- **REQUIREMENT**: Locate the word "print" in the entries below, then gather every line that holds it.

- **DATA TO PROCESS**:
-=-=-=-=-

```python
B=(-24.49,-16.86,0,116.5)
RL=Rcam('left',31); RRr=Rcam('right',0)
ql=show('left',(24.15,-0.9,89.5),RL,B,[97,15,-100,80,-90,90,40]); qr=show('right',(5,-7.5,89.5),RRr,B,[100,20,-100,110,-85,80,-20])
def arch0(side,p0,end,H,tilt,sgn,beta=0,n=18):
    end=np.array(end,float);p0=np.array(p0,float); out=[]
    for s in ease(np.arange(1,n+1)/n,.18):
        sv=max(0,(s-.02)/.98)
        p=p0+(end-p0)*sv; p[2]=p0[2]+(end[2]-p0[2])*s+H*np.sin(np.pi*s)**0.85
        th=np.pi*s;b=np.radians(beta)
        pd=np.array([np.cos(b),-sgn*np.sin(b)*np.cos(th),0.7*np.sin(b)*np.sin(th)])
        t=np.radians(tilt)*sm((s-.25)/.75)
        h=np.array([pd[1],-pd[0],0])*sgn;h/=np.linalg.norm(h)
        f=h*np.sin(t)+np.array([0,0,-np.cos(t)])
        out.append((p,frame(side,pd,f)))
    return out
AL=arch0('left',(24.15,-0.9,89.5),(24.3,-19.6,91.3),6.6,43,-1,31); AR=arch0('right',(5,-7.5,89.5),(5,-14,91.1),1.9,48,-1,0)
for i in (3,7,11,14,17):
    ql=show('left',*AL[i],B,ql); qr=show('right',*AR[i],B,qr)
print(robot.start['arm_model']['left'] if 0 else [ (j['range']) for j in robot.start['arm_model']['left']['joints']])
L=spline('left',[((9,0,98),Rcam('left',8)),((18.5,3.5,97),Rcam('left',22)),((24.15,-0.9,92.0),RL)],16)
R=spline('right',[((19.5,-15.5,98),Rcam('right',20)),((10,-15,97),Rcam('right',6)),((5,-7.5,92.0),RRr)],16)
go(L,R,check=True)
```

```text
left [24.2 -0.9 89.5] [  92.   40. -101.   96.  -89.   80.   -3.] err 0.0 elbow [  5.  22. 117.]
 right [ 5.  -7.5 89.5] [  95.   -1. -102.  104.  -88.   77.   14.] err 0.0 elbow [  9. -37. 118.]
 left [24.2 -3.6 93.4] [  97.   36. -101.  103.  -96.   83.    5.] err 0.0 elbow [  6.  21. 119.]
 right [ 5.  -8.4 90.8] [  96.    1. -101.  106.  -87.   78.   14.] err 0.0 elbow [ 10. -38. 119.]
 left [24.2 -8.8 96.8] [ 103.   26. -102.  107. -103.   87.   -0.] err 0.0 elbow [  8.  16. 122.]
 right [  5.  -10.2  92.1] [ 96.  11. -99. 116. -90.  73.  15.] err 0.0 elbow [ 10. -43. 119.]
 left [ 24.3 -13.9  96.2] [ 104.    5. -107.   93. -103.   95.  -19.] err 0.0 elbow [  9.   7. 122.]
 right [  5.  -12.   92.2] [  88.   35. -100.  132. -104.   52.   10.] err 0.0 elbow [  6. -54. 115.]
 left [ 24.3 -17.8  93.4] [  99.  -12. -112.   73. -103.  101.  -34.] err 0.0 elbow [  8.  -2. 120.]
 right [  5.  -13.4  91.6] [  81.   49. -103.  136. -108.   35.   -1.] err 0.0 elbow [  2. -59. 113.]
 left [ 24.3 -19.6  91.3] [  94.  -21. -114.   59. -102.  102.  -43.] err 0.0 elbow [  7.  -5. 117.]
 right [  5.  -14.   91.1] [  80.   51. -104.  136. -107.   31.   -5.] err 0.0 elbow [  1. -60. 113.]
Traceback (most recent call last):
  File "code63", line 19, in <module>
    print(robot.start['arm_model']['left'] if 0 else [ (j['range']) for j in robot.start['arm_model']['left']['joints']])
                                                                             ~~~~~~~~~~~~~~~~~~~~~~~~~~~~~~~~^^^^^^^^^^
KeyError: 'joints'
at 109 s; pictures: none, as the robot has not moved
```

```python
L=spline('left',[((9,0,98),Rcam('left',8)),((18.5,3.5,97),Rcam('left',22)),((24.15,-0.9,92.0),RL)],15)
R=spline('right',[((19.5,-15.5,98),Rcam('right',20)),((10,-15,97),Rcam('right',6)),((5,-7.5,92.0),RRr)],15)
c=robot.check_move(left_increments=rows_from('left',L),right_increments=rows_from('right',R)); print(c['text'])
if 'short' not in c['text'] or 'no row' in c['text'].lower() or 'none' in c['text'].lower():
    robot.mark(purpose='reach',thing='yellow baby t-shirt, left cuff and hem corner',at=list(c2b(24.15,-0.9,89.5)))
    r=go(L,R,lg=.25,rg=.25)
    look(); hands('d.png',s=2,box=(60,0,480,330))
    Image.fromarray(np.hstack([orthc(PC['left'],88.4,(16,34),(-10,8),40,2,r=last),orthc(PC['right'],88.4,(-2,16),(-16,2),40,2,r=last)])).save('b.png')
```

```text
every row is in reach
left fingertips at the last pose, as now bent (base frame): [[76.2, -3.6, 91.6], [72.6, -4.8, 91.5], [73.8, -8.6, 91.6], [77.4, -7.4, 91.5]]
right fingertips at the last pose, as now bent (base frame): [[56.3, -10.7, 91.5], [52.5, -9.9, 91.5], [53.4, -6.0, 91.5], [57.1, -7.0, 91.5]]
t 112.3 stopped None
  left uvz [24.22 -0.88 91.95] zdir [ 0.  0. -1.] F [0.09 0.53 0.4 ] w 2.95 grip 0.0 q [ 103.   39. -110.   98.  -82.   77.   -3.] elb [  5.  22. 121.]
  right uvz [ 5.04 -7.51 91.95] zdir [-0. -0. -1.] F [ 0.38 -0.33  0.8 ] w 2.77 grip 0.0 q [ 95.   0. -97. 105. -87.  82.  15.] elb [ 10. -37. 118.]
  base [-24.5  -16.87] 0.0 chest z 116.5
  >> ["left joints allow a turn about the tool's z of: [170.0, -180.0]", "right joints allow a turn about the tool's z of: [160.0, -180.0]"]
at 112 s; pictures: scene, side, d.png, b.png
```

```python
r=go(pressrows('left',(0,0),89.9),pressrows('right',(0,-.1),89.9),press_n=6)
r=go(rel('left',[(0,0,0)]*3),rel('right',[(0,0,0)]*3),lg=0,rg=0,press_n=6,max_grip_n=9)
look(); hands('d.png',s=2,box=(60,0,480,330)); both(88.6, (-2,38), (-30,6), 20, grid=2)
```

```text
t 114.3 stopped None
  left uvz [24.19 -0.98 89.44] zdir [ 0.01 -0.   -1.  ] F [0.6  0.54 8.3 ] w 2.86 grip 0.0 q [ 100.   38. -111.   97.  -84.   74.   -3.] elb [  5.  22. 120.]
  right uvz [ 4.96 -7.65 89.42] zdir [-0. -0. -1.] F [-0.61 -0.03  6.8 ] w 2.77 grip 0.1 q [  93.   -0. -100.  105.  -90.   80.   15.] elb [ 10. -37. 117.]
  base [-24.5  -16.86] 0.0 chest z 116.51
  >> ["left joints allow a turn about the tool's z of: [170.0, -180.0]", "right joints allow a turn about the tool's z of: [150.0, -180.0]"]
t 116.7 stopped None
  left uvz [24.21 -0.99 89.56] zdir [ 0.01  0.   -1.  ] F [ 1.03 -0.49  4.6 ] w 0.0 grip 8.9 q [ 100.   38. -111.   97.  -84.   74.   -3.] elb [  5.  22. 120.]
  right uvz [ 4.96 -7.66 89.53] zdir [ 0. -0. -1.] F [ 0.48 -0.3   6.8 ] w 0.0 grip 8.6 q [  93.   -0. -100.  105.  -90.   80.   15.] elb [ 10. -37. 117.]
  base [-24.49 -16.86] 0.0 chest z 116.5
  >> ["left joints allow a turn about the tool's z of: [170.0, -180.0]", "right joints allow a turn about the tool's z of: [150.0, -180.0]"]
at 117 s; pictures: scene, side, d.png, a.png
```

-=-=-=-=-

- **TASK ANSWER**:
print(robot.start['arm_model']['left'] if 0 else [ (j['range']) for j in robot.start['arm_model']['left']['joints']])
    print(robot.start['arm_model']['left'] if 0 else [ (j['range']) for j in robot.start['arm_model']['left']['joints']])
c=robot.check_move(left_increments=rows_from('left',L),right_increments=rows_from('right',R)); print(c['text'])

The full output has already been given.